Women all over are recapturing something that had been lost and forgotten for far too long. Becoming increasingly busy with organizing kids, careers, husbands, and the household, women have forgotten to nurture and organize the one thing that has remained constant in their lives—friends.
During childhood, the main source of companionship for women was girlfriends. But time changes everything. The older women get, different circumstances enter the picture, like boyfriends. Suddenly, ‘Bobby’, the cutest boy in school, is given priority over friends, the people who have remained constant—no matter what. But it doesn’t get better as different stages of life are entered and girlfriends are put on the backburner.
Women are realizing the invaluable connection between women as websites for women grow, and merchandizing parties (candle parties, sex toy parties, pole dancing parties) geared towards women become more popular.
Women want to renew that bond with other women. They want to make the connection. They want to gain back the part of themselves that was lost when ‘Bobby’ came into the picture. These parties are only an outlet for women to interact with other women.
According to Dianne Ruth, PhD, female friendships can be extremely powerful.
“Friends eliminate isolation and loneliness. Having a friend is what keeps us sane, makes us laugh and allows us to be who we need to be. We empower each other and appreciate each other when no one else will. Sharing ourselves with another woman contributes to our emotional well being.” But the relationship must be a solid one to feel safe enough to open up to another woman. She believes that good relationships between women are the ones where listening, trusting and not keeping score are involved.
Being able to connect with women on various emotional levels can assist in lowering blood pressure, heart rate and cholesterol.
And since stress wreaks havoc on blood glucose levels, healing, bone density and the aging process, friends are able to counteract its detrimental effects as indicated in a Harvard Medical School—Nurse’s Health Study. The more friends a woman has, the less likely she is to develop health problems as she becomes older. Therefore, more friends equal more joy.
Friends act as the catalyst when helping another woman deal with stress. The reason for this is because a female’s body functions in a unique way compared to a man’s.
One UCLA study suggests that female bonding activities assist with the management of stress. The study, done by Dr. Laura Cousino Klein and Dr. Shelley Taylor, discovered that women react to stress differently than once was thought. Until recently, studies had shown that, when stressed, the body releases hormones that activate the flight or fight response. But new findings suggest that women are the exception to the rule.

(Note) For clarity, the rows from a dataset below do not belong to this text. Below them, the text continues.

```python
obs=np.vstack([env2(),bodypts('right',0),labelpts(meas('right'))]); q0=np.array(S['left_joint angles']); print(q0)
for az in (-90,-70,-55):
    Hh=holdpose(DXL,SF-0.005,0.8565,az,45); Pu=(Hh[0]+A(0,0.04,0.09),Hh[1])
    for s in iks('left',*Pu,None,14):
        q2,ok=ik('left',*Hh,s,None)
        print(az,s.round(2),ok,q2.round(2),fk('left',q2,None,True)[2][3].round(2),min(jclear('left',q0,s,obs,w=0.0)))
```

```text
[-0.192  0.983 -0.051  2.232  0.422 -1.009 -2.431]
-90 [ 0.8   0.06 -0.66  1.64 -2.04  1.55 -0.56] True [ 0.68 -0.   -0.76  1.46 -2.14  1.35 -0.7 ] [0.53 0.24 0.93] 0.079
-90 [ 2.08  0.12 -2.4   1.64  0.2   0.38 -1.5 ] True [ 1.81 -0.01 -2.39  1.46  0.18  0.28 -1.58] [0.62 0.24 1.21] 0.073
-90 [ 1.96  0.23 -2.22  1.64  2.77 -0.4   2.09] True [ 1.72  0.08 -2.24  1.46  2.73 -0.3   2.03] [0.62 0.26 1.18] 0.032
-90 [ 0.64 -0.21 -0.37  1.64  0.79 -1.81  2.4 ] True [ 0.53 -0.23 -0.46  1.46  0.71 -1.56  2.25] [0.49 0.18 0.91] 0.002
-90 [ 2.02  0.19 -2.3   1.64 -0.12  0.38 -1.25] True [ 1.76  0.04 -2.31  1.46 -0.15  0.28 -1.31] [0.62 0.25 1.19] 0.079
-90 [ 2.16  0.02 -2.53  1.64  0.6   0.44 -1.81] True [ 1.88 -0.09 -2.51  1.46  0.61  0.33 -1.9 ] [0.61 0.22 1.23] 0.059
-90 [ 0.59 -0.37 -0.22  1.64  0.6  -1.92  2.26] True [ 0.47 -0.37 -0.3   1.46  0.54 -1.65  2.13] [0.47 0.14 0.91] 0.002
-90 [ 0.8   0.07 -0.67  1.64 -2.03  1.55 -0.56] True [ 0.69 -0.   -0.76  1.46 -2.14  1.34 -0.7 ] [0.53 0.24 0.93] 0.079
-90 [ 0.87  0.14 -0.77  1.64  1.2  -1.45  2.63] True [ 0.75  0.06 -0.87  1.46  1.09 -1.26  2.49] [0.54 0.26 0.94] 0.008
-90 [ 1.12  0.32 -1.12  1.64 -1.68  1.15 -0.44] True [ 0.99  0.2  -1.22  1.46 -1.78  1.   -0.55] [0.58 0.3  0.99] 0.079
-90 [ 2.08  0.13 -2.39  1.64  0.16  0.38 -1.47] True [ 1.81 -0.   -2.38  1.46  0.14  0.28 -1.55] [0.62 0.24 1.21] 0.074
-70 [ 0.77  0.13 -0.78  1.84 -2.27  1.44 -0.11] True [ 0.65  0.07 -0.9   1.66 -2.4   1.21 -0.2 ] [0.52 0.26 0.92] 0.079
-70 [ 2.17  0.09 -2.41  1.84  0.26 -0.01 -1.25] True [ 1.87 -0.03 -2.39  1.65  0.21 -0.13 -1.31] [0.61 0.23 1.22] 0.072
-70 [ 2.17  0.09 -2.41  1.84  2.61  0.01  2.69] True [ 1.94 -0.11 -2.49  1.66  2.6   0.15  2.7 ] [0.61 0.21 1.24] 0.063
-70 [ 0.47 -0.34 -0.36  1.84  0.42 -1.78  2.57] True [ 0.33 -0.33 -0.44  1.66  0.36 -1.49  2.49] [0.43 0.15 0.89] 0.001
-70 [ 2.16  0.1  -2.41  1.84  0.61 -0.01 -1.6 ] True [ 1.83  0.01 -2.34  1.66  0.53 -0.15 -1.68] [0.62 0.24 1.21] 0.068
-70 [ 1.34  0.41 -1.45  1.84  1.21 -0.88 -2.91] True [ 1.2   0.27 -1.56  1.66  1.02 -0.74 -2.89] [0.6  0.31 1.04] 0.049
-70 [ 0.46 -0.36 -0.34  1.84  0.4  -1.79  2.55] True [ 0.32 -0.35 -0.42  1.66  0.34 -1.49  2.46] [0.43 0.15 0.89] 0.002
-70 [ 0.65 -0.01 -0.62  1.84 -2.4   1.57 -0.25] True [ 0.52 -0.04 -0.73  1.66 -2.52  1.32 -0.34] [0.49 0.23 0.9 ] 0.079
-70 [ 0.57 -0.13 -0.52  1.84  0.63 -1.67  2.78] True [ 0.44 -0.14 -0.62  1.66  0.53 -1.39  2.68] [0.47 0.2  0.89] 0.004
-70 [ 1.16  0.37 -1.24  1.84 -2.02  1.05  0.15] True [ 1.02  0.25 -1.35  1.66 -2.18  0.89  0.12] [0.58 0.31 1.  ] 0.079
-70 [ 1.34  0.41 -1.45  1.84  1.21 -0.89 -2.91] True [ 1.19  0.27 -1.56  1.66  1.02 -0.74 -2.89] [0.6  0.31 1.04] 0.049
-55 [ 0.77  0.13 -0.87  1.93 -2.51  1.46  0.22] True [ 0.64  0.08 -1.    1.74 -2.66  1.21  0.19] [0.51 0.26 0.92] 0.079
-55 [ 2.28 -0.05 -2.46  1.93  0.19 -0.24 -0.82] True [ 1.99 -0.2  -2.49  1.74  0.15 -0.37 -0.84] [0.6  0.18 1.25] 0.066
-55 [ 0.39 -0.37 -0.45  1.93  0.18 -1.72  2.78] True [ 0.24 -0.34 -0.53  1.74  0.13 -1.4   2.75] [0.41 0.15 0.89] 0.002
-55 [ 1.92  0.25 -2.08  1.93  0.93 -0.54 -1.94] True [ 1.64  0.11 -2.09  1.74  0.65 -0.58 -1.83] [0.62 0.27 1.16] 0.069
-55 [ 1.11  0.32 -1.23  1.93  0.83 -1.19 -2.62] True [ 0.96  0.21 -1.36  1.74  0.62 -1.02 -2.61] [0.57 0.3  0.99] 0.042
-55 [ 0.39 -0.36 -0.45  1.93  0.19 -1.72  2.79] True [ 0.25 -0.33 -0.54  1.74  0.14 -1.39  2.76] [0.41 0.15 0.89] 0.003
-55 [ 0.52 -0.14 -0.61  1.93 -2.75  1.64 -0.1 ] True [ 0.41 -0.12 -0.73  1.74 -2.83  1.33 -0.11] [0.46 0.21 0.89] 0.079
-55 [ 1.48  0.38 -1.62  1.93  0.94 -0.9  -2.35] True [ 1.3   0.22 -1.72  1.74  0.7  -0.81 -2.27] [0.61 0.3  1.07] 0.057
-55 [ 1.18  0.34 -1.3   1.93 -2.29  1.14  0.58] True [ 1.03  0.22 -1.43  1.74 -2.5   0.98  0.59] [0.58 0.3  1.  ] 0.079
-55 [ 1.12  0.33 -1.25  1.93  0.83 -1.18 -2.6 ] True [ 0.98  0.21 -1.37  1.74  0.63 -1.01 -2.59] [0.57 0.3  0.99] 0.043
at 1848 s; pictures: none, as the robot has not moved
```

According to Drs. Klein and Taylor, “Women handle stress by nurturing children or reaching out to other women for bonding and solace.” This is definitely not the flight or fight reaction that was once postulated.
When a woman is stressed, the hormone, Oxytocin, is released, which helps keep stress levels at bay. But when a stressed woman is interacting with children or other women, more Oxytocin is released, which provides an increased sense of calm, decreasing stress levels significantly.
Women are more in touch with emotions, which is what all relationships are based on.
Women also understand that one day they may be alone without an intimate partner, so they develop friendship-forming skills.
Now is the time to go out and celebrate your awesome connection with your female friends. Unite and make your relationships stronger—it’ll do your body good.